Over the course of the past five years, UPF has tried to cultivate the climate for the peace process to move forward and we will continue. If sacrifice is any measure of commitment, UPF has invested a higher percentage of its resources in trying to help the peace process move forward than any of the other players. These contributions will be outlined in this book. Importantly, they will be set in conjunction with and parallel to the on-going peace process because that has been the purpose and objective of these activities. There are numerous correlations between these two paths to peace. The validity and meaning will be left for the reader to decide.

Many of the activities of UPF were planned to advance understanding, dialogue, cooperation and reconciliation among the various partners in the peace process; to create the spirit conducive for peaceful reconciliation. This linkage was by design. More astonishing are the numerous corollaries between UPF events—primarily the World Peace Tours of Father and mother Moon and the South Asia Peace Inditative—and the Nepal’s journey to peace. These parallels were not planned by human intent or ingenuity alone. The number of such correlations is too many and the timing too uncanny to be mere chance or coincidence. A special providence has been unfolding in this small Himalayan nation.

UPF’s Role: Peacemaker, Peacebuilder

Traditionally, the term “peace education” includes three categories: peacekeeping, peacemaking, and peacebuilding.

Peacekeeping can be defined as violence management. Its goal is to respond to situations where violence has already broken out and prevent it from escalating further. Here, the people and Government of Nepal, UNMIN, and other international governmental and non-governmental organizations are the main players. They are the ones moving, coaching and guiding the peace process. UPF applauds and encourages their work.

To support this, UPF has been making significant contributions in the areas of peacemaking and peacebuilding.

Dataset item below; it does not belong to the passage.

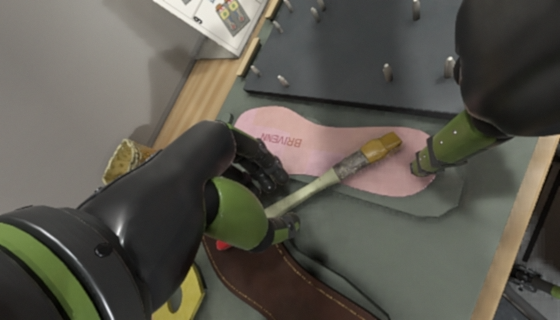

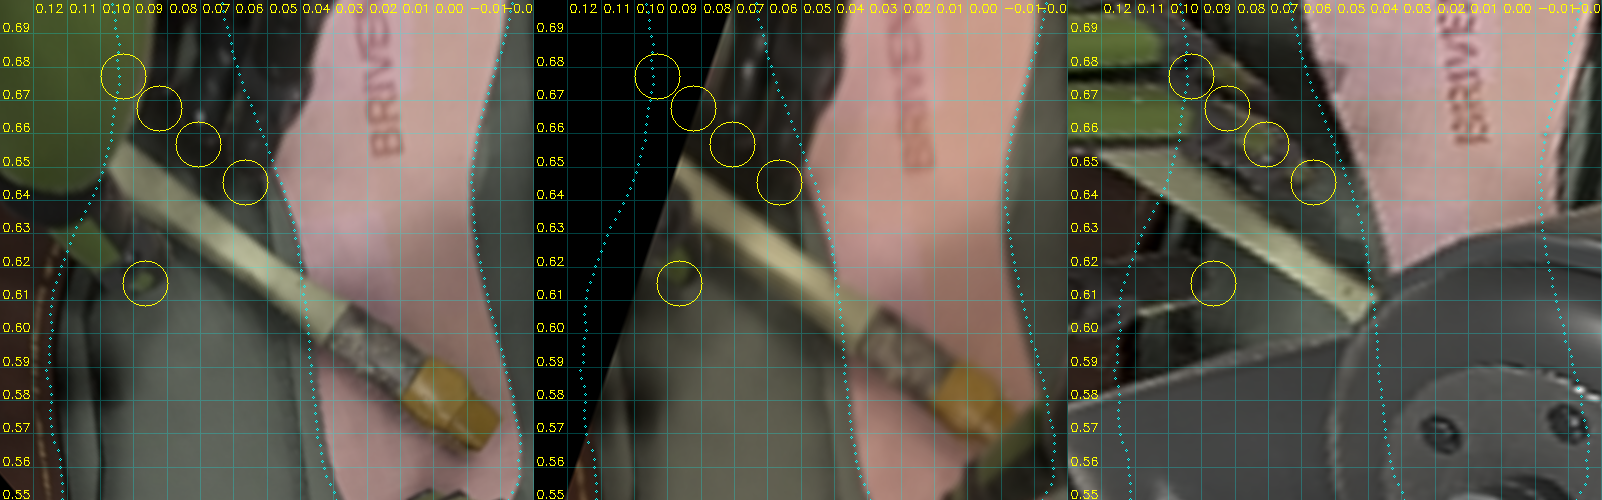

The primary goal of peacemaking is conflict resolution. Incorporating a variety of techniques to resolve disputes, peacemaking tries to get the fighting parties to work out their differences rather than resort to military force. UPF and the NFP have focused in these areas with the peace federation working mainly in civil society while the Family Party has been working in the political arena. Some of the main projects in this area include: the World Peace Tours, the South Asia peace Initiative (SAPI), leadership and good governance seminars, inter-religious conferences, reconciliation picnics and inter-ethnic community service programs. Highlighting these will be the main focus of this book and will be covered in the section, “Peacemaking: Parallel Tracks.” The following chapter, “Supporting the Peace Process,” let’s some of the Nepalese leaders who have participated in our programs speak for themselves.

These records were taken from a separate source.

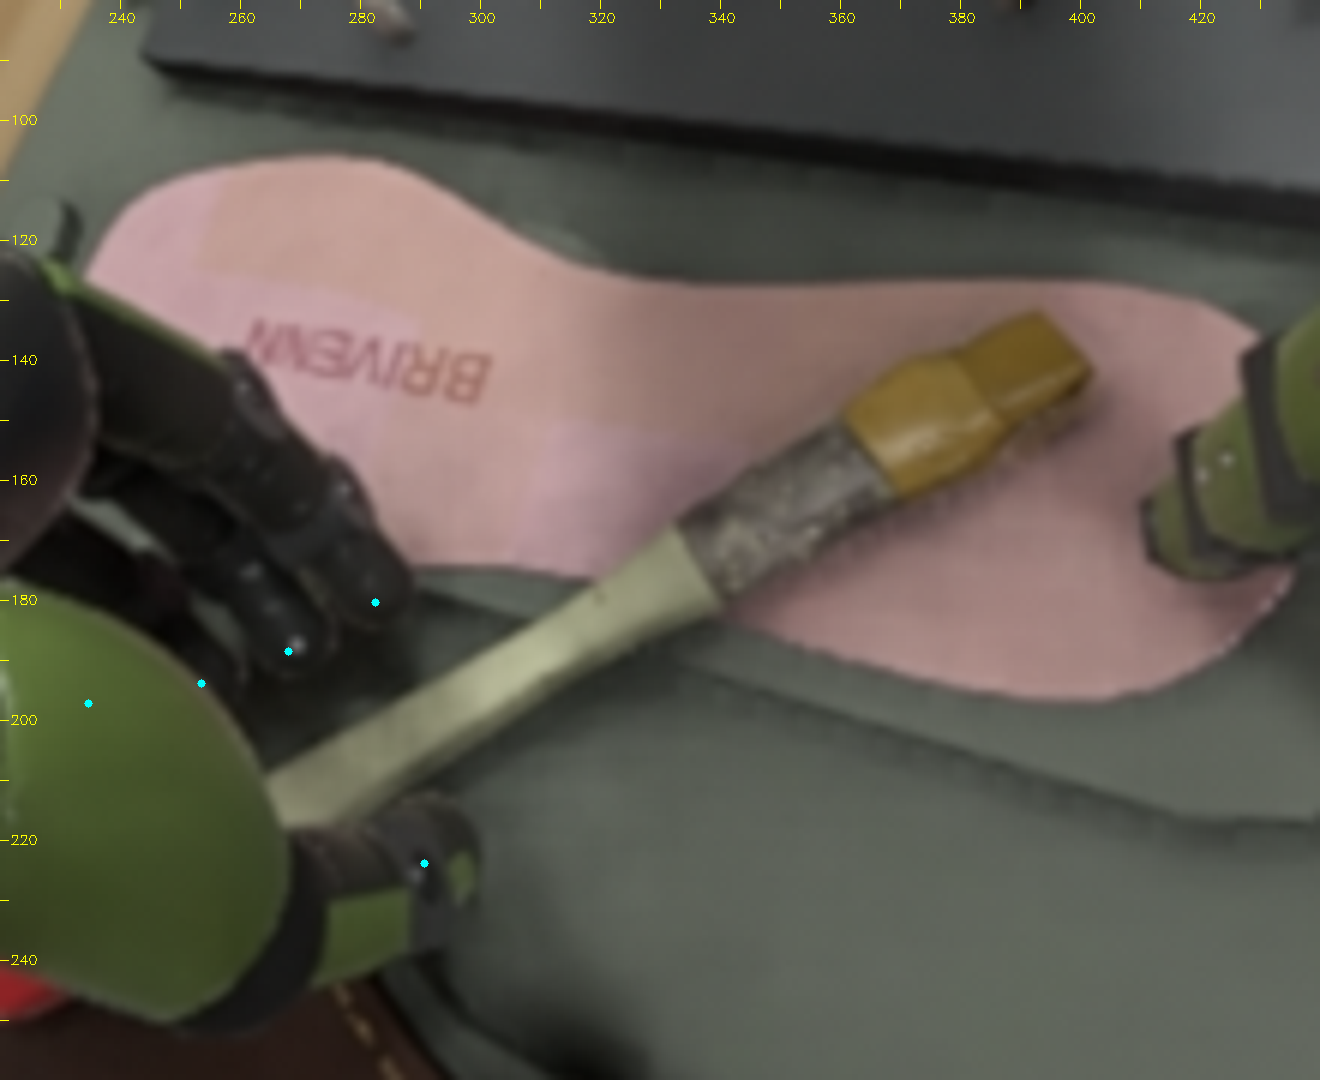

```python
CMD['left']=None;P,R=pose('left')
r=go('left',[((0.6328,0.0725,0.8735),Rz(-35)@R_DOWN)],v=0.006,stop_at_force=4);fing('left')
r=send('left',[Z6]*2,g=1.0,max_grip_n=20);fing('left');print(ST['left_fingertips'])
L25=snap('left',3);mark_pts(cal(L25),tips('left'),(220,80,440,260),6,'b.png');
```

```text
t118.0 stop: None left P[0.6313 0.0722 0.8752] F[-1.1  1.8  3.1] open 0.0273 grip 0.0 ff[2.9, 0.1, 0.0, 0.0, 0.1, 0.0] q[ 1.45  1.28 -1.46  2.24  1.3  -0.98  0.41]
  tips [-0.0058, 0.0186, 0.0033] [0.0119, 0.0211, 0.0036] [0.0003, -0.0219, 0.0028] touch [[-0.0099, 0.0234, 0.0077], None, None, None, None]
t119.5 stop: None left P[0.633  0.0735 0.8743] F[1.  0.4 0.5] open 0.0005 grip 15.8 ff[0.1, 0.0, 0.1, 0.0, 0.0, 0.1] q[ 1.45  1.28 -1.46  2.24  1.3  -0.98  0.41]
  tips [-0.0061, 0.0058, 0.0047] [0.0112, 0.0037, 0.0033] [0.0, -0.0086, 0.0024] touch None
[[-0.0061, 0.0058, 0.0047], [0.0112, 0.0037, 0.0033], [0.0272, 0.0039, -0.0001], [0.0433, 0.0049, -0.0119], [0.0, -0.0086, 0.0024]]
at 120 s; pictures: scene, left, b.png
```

Peacebuilding works to create a culture of peace in the society at all levels, promoting non-violent strategies as legitimate means to address differences and disagreements. Here too UPF has made important contributions. Character education program are taught in school, colleges and universities, women’s micro-finance projects have been launched, young couples are given marriage preparation and family-life courses. UPF and its affiliated organizations operate orphanages, schools, businesses, a trekking company, a travel agency and a weekly newspaper and have on-going international student exchange programs and religious pilgrimages to Nepal. The chapter, “Peacebuiding: Civil Society Initiatives” touches on some of this programs.

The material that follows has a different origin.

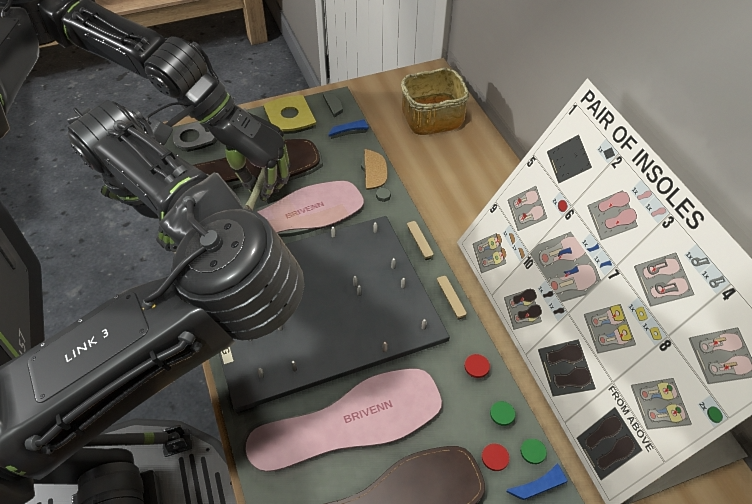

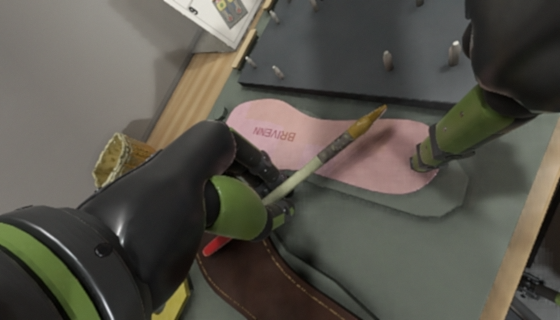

Finally, “Our Next Steps” looks at ways to move forward. Essential to overcoming the current impasse, we must find a way to bring the communist and democratic forces together. We must look at the strengths and weaknesses of each system through a new philosophy called “Headwing Democracy.” It is hoped this may lay the groundwork for writing a new constitution building consensus and creating the right set of priorities to help build a new Nepal.